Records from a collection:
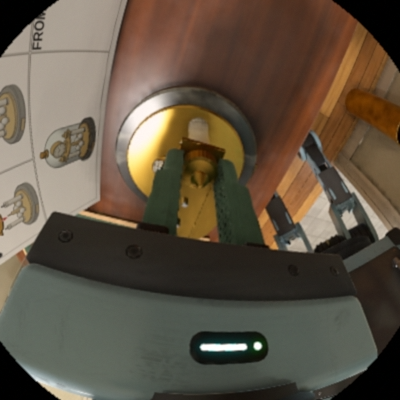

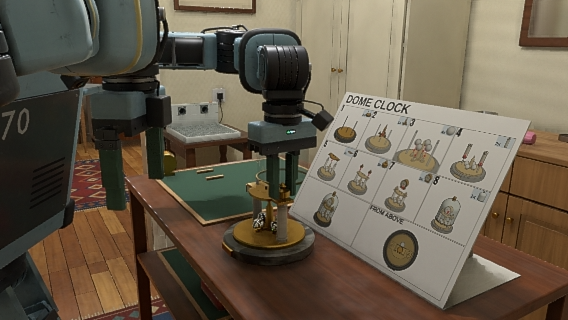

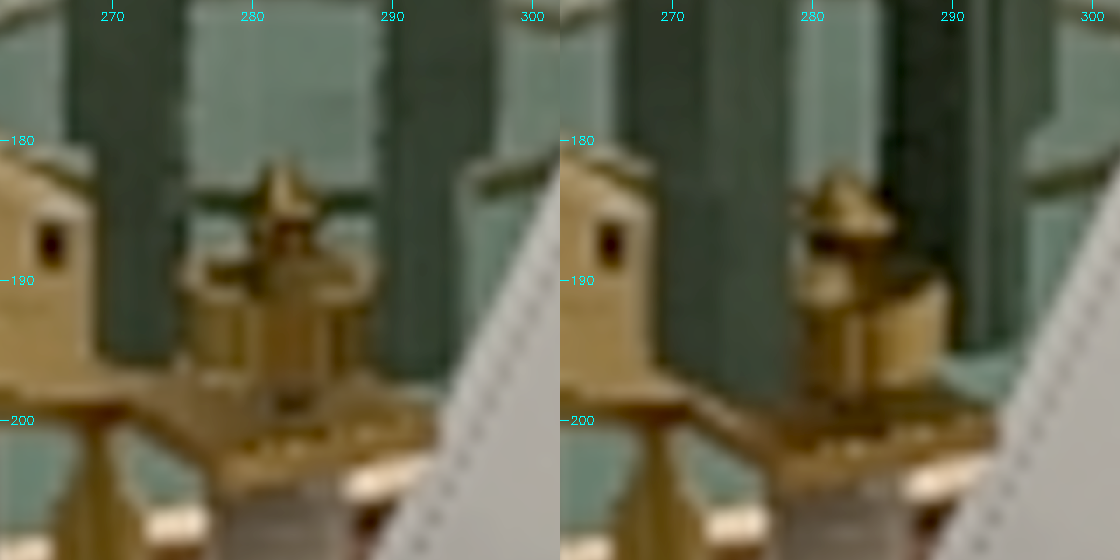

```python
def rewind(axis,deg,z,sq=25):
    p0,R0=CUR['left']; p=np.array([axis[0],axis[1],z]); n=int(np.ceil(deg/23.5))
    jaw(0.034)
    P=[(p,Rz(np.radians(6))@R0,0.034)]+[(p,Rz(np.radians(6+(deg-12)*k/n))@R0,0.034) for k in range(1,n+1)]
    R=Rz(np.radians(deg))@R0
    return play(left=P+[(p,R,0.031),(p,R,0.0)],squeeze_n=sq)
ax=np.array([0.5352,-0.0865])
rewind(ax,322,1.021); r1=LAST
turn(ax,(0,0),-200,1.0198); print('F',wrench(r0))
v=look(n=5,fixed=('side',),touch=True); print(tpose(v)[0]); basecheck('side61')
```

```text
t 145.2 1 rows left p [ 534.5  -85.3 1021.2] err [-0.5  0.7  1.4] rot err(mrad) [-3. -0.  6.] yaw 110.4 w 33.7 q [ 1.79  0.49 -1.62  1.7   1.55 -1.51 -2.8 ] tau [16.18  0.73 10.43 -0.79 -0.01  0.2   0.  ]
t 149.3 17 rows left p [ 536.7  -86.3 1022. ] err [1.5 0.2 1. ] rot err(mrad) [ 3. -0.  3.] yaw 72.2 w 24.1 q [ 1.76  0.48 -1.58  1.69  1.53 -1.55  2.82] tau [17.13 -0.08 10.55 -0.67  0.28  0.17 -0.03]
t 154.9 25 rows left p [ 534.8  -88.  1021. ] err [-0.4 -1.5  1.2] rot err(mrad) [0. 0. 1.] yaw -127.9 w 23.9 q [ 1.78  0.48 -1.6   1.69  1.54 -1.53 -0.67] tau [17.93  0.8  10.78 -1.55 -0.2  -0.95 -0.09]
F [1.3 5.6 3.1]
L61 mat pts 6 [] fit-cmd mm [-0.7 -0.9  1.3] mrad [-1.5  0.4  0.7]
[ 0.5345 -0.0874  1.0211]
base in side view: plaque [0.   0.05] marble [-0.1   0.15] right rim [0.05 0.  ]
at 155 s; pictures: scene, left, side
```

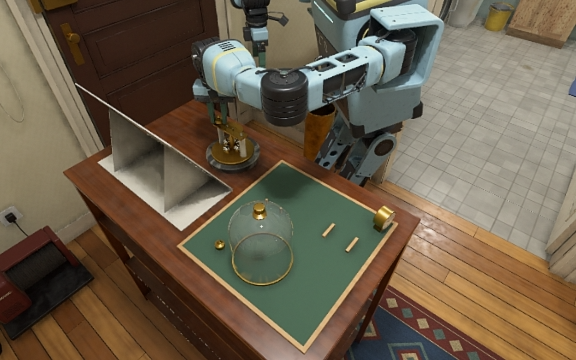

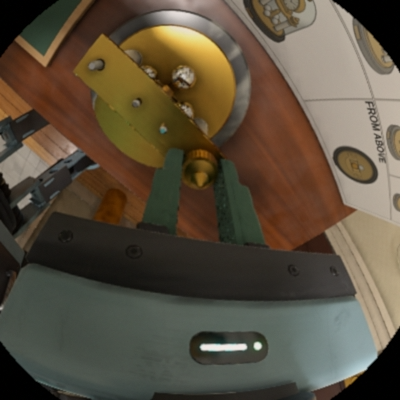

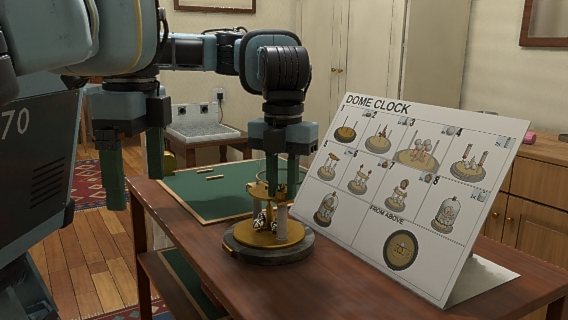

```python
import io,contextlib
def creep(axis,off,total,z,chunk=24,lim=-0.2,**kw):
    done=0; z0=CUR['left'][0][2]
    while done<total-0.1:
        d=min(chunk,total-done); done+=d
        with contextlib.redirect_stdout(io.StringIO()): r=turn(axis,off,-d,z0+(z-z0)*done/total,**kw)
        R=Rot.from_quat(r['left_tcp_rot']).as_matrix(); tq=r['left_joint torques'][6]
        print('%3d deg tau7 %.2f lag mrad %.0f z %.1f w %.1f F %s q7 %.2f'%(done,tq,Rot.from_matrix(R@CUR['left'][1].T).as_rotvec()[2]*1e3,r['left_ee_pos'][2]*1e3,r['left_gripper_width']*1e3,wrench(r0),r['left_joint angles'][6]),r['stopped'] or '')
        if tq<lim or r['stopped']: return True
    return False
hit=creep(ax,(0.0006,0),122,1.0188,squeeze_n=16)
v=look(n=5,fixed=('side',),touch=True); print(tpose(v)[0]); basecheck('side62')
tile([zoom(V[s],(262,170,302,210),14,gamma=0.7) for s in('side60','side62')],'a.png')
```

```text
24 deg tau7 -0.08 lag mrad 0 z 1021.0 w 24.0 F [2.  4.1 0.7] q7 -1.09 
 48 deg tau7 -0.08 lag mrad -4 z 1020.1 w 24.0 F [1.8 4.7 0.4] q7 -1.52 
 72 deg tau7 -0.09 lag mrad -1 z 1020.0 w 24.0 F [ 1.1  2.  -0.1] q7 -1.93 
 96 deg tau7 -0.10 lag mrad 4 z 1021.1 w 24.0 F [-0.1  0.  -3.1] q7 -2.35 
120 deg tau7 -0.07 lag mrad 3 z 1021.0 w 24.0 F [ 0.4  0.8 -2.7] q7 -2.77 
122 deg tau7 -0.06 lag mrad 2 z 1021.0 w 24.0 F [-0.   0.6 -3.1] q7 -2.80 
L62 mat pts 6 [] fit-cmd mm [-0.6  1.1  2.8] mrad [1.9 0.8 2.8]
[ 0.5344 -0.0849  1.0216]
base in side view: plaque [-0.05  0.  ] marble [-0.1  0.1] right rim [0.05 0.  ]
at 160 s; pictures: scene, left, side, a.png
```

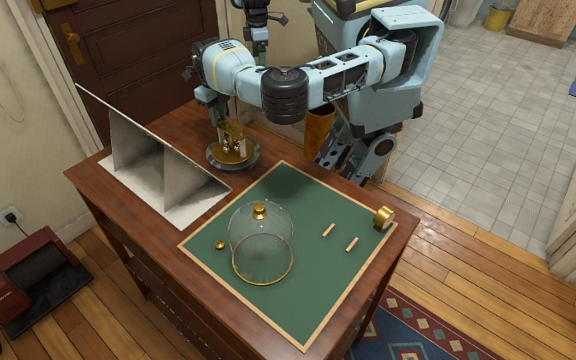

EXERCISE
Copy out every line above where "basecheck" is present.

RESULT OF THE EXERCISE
v=look(n=5,fixed=('side',),touch=True); print(tpose(v)[0]); basecheck('side61')
v=look(n=5,fixed=('side',),touch=True); print(tpose(v)[0]); basecheck('side62')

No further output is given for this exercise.